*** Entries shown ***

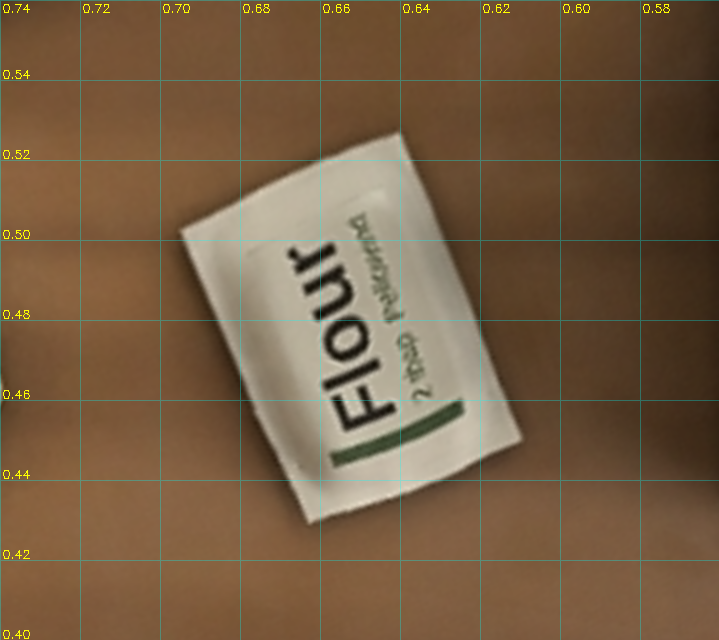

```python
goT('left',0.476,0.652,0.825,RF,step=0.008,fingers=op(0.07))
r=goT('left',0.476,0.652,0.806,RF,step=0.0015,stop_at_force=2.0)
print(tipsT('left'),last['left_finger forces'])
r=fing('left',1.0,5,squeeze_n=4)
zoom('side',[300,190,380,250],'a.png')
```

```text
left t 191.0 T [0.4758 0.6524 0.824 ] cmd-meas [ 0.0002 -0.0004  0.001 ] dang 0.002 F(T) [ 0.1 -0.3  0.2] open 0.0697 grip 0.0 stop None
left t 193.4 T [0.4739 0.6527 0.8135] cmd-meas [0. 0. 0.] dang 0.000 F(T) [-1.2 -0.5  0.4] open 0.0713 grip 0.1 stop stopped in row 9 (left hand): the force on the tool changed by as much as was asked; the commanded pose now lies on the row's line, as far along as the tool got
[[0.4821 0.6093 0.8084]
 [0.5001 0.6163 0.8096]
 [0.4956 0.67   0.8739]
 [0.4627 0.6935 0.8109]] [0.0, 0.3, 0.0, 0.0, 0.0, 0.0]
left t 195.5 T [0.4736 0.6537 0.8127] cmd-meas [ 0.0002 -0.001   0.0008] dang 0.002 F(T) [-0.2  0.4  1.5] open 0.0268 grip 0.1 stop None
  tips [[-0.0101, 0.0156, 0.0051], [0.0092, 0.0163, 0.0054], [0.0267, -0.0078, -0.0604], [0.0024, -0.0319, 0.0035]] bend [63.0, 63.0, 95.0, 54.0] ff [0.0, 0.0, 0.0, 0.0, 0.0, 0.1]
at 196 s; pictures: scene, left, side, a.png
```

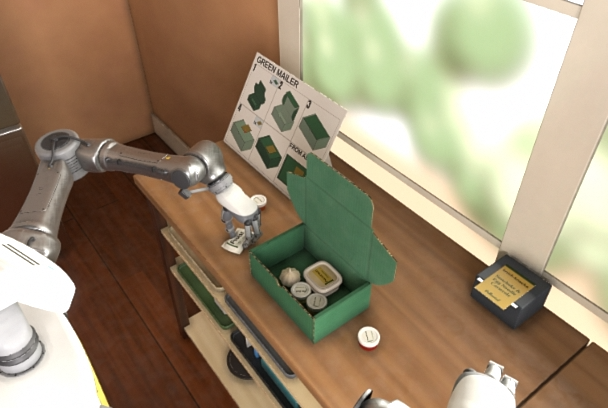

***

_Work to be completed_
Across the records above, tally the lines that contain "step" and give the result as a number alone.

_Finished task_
2